Пушкинское стихотворение подытожило настроения Сен-Жерменского предместья: либерализм столь далеко – до революции – не простирается. «Сердечное умиление» от «оживление страны войной» – до таких перлов дошли немногие, но, впрочем, Европу вскоре войной оживили; совсем не так, однако, как предполагал Пушкин.
Спор Пушкина с Чаадаевым о цивилизации (если частный ответ Пушкина на философическое письмо Чаадаева, опубликованное в «Телескопе», можно именовать спором) был разрешен политикой: в 1853 г. началась Крымская война, интересы европейской цивилизации (как их понимали в Англии, Франции, Австрии, Пруссии, Сардинии) требовали остановить продвижение России на восток, обеспечить транзит товаров через Черное море и т. п. В Англии эту политику именовали «Большой игрой»; чаянья просветителей оказались весьма незначительной ставкой в этой игре.
В одночасье выяснилось, что подавление Россией революций, будь то в Польше или в Венгрии, – приветствуется, на эту роль Российскую империю приглашают охотно, но этим связи с Просвещением и ограничиваются. Меттерних уверяет в своих мемуарах, что «Священный союз вовсе не был основан для того, чтобы ограничивать права народов и благоприятствовать абсолютизму и тирании в каком бы то ни было виде. Этот Союз был единственно выражением мистических стремлений императора Александра и приложением к политике принципов христианства. Мысль о Священном союзе возникла из смеси либеральных идей, религиозных и политических». Впоследствии, однако, Меттерних изменил свое мнение о «пустом и трескучем документе».

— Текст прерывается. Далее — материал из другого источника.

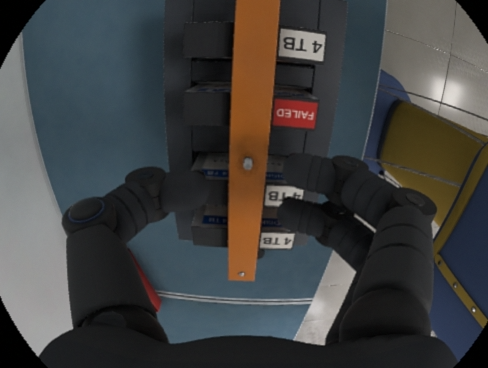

Австрия еще использовала российские войска для подавления Венгерского восстания – но в Крымской войне заняла антироссийскую позицию. Священного союза уже не существовало. Война 1853–1856 гг., бесславно для России завершившаяся, в очередной раз обозначившая границу между европейской цивилизацией и русской, одновременно завершила период героического романтизма.
В известном смысле Крымскую войну можно рассматривать и как реванш за проигранную наполеоновскую кампанию, споткнувшуюся в России. Прошло сорок лет, и от Священного союза не осталось ничего: теперь объединились против России. Но объединение европейских государств нисколько не напоминало конституционно/республиканские амбиции наполеоновской администрации. План Пальмерстона, в идеале отторгавший от России огромное количество земель, не был выполнен до конца, но ликвидировал российские надежды на европеизацию. По слухам, после поражения России в Крымской войне Чаадаев хотел даже покончить с собой – настолько изверился в возможности вхождения России в сонм европейских государств.
Все это время – то есть с конца 1840-х и до 1860-х гг. – Делакруа в основном занят росписями правительственных зданий. 50-е гг. XIX столетия – время неоспоримого признания Делакруа. Его избирают в городской совет Парижа, в 1855 г. награждают орденом Почетного легиона.
Мастер создает плафоны (напоминающие распалубки Микеланджело) в библиотеке Сената – «Муза Аристотеля», «Красноречие Цицерона», «Богословие Иеронима»; пишет фрески (техника не вполне фресковая, это роспись маслом и воском по сухой штукатурке) в Бурбонском дворце – «Воспитание Ахилла», «Александр и поэмы Гомера»; также работает в церкви Сен-Сюльпис – «Борьба Иакова с ангелом» и «Святой Михаил побеждает дьявола», и т. д. Это действительно микеланджеловский масштаб; если присовокупить к этому предыдущие холсты на исторические темы, то фигура Делакруа приобретает ренессансный масштаб – по обобщению европейского опыта европейской культуры. После бурь и в преддверии бурь – Европа обобщает мифологию, припоминает корни; этот последовательный смотр основ цивилизации – ответ на революционные настроения.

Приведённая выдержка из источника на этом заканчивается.